Make no mistake about it, the clear subject of these poems is what some would say is the only proper subject of poetry: mankind. And accordingly, these poems are steeped in the humanistic traditions of literature, art, music, politics, and philosophy, of man’s efforts to create meaning, significance and lastingness. Even in poems about natural beauty or disaster (ivory-billed woodpeckers, Krakatoa, Herculaneum), it is the impact of these natural elements on the human world that is the focus of consideration.

The opening line of the opening poem, “Man Going” (one of my favorites), demonstrates the reason for such a focus. “What is on earth that tenses,” the line asks. The inevitable answer, of course, is mankind, the one creature on earth that bears the weight of consciousness, of knowledge, of contemplation of the possibility of ruin; the one creature that might pause to consider the significance of “a meteor sifting through Leo’s flank,” and taken a step further, might even write it down and follow it with the question, “How may we see beyond this,” and then answer that question with the Wordsworthian suggestion that we “ease back to warm sand / and the sucking sea/ and feed on ruins of strange fish.”

Thus, with the license granted by such an understanding of the uniqueness of mankind’s place on earth, Johnson ventures out into a wide range of human perspectives, sometimes his own, but just as often reinvigorating the circumstances of Marcus Aurelius, Juvenal, Hadrian, Caracalla, and many others.
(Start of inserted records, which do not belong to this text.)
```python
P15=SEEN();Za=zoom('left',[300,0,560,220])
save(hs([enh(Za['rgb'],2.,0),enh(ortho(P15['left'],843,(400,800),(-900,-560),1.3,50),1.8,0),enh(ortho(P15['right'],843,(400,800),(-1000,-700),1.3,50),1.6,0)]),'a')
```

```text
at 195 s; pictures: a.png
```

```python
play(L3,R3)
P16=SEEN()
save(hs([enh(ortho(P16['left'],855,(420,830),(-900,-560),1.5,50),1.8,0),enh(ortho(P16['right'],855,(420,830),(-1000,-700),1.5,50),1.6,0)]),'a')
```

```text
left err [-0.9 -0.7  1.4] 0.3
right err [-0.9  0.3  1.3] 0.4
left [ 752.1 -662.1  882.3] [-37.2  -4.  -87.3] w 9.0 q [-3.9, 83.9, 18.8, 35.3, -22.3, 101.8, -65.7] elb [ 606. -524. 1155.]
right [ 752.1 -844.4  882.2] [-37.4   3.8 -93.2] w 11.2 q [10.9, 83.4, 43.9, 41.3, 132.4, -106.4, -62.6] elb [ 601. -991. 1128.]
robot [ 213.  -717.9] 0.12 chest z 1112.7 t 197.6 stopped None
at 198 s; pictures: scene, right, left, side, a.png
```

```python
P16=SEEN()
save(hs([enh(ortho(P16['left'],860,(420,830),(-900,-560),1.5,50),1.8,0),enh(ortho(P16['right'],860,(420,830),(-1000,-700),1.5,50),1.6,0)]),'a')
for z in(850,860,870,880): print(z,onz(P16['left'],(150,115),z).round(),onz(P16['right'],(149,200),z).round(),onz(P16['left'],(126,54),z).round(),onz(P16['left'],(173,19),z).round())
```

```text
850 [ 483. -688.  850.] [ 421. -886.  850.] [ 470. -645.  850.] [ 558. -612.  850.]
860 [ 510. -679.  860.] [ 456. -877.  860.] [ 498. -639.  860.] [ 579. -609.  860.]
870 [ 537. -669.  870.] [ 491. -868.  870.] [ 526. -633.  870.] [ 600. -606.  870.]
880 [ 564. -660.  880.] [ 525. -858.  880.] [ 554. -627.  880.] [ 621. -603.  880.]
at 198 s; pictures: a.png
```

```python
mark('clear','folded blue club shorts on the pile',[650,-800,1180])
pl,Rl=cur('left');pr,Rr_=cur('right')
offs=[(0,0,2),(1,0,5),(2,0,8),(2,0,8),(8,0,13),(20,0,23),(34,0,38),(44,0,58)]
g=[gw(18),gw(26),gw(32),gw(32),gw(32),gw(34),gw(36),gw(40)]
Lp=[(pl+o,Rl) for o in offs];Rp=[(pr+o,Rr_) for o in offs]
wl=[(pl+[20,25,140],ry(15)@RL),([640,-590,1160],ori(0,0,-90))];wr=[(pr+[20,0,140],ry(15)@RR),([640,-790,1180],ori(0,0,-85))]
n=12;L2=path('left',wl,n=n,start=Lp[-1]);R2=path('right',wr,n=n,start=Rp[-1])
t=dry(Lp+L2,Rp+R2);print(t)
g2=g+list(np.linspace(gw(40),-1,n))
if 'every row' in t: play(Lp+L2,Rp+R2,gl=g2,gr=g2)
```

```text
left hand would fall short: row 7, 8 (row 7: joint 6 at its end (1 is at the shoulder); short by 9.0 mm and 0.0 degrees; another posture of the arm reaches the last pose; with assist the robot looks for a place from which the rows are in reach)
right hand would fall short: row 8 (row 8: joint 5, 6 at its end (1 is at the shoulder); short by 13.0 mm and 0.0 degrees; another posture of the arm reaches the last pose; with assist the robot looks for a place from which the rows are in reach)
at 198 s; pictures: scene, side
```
From these perspectives Johnson shares what it did or what it might have felt like to be there. Given his awareness of the temporal pageant of human history against the larger, more “automatic” pageant of natural history, one might wonder what Johnson offers us in the way of not just experiencing but understanding. The answer is just this — that our greatest defense is our appreciation of the vitality, the potential, of the single moment. Thus, as a reminder of this fact, in a poem perfectly titled “Once,” Johnson shows us an ironic younger speaker lacking that understanding: “The rarest creature of earth, / and I saw one, fallen to earth, / but less precious to me than the helicopter / which had sliced and dipped so silverly.”

It is no surprise that Johnson’s photo on the back cover of Veins shows him standing at Keats’ grave. The stance these poems encourage is the belief that life is best experienced in the full consciousness of human history but without the distorting, perhaps even blinding, influence of prejudice or expectation. Could there be a better definition of negative capability than that?